El presidente de la Comisión de Investigación de Accidentes Ferroviarios (CIAF), Ignacio Barrón, ha confirmado que «todo parece indicar que la causa principal, el origen de toda esta tragedia, fue la rotura no tanto del carril como sí de una soldadura».
Esa soldadura, que contaba apenas con siete meses al momento del accidente, se fracturó dejando huellas visibles en las rodaduras de varios trenes y provocando el descarrilamiento de los últimos vagones del tren Iryo, tras chocar contra un tren Alvia. Los investigadores ahora analizan posibles deficiencias en cómo se ejecutó esa soldadura y cómo una unión demasiado rígida pudo haber contribuido a esta catástrofe.
La contradicción entre el pliego técnico y las normativas internas no es un asunto menor.
Aplicar una soldadura conforme al acero más duro, como dictaba el contrato, provoca una unión excesivamente rígida que puede resultar en tensiones y desgastes desiguales entre los carriles. Especialistas advierten que esta discrepancia afecta directamente al comportamiento estructural y representa un fallo grave dentro del sistema de supervisión de Adif.

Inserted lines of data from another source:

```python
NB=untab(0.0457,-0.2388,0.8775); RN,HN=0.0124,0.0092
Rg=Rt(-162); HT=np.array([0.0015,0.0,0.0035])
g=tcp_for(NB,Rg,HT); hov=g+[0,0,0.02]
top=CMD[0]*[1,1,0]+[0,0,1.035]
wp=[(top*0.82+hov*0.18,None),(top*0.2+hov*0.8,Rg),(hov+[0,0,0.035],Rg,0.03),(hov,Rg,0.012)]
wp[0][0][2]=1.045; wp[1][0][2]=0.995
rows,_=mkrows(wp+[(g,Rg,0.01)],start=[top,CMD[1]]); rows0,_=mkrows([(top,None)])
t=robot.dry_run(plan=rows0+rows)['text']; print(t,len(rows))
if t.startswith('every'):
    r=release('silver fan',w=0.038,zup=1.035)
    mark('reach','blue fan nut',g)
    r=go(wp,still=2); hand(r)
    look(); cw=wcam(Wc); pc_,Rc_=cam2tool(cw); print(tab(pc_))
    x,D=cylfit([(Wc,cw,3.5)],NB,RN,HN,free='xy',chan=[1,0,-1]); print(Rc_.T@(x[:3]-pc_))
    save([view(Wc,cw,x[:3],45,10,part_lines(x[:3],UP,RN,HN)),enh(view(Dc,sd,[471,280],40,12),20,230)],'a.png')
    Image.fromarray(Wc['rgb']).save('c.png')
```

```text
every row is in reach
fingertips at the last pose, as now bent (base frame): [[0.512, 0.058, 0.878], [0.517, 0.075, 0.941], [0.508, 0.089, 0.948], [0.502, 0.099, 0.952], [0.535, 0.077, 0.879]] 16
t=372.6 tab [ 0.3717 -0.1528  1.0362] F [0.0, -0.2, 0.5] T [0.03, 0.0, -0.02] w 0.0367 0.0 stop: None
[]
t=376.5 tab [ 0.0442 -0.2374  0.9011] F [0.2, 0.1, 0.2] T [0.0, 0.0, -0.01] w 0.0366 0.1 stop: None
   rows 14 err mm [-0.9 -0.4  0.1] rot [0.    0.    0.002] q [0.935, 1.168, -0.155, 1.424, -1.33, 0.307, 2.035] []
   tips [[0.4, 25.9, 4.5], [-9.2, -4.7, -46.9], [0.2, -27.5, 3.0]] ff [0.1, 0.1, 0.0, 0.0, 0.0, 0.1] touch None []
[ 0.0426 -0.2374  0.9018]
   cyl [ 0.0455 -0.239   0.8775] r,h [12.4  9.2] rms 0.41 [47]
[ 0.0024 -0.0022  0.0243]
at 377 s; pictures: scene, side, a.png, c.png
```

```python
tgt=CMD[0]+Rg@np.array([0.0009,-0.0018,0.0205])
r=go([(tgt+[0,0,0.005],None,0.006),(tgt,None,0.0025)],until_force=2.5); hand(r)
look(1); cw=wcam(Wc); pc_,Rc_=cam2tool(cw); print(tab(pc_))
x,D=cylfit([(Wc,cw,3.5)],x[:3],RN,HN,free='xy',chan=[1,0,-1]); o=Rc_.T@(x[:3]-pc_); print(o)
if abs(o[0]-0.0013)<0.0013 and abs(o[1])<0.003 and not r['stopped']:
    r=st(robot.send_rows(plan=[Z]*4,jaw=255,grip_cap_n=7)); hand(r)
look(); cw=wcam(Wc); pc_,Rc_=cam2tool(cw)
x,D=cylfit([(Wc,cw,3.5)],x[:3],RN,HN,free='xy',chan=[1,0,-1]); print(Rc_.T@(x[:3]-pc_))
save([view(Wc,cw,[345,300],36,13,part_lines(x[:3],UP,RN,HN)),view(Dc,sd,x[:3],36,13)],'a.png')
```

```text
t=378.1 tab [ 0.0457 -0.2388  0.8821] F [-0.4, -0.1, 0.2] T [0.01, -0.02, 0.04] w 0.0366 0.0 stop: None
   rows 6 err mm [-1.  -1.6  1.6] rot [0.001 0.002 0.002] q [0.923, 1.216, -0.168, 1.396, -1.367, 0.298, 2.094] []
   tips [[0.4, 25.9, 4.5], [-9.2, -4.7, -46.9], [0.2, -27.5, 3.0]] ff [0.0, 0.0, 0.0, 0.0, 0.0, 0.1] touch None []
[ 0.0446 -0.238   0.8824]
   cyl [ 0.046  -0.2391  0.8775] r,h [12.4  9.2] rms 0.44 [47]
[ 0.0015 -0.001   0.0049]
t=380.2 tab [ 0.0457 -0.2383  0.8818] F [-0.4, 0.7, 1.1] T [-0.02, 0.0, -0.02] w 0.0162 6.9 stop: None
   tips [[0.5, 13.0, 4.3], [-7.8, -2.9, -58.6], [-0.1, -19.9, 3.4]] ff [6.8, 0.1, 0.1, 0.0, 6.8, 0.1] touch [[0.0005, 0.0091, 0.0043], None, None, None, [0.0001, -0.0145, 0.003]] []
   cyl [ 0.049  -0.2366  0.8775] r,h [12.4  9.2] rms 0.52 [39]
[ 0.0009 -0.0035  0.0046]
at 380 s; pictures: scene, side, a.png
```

El propio pliego reconoce que pueden existir contradicciones entre proyecto y normativa técnica; no obstante, esta contradicción fundamental sugiere serias deficiencias en los procesos destinados al control de calidad.
El ministro de Transportes, Óscar Puente, ha admitido que «la vía se rompió junto a la soldadura» donde se encontraban unidos los dos carriles con diferente dureza.
También ha confirmado que no toda la vía fue renovada en el tramo afectado por el incidente en Adamuz, sino que permanecieron «tramos del material original», cuya soldadura con las nuevas secciones resultó ser el punto crítico donde falló todo.
Puente ha expresado sus dudas sobre si será posible restablecer la circulación ferroviaria a alta velocidad entre Madrid y Sevilla para el 2 de febrero, fecha previamente prevista por su ministerio, dado que aún no hay autorización judicial para comenzar los trabajos necesarios para reparar los carriles afectados.
Esta acumulación incesante de incidencias está causando presión política. El Govern catalán ha exigido públicamente a Renfe y Adif que «asuman responsabilidades» sin demora ante esta «grave acumulación» que afecta reiteradamente a su red ferroviaria.
Los trabajadoresde Adif han convocado movilizaciones debido a lo que consideran «insostenible» ante esta situación actual del servicio; tienen previsto dar a conocer un calendario específico para sus protestas este miércoles. El ministro Puente comparecerá ante el Senado este jueves durante un pleno extraordinario antes de hacerlo ante el Congreso el próximo 11 de febrero para explicar lo sucedido tanto en los accidentes ocurridos en Adamuz como Gelida.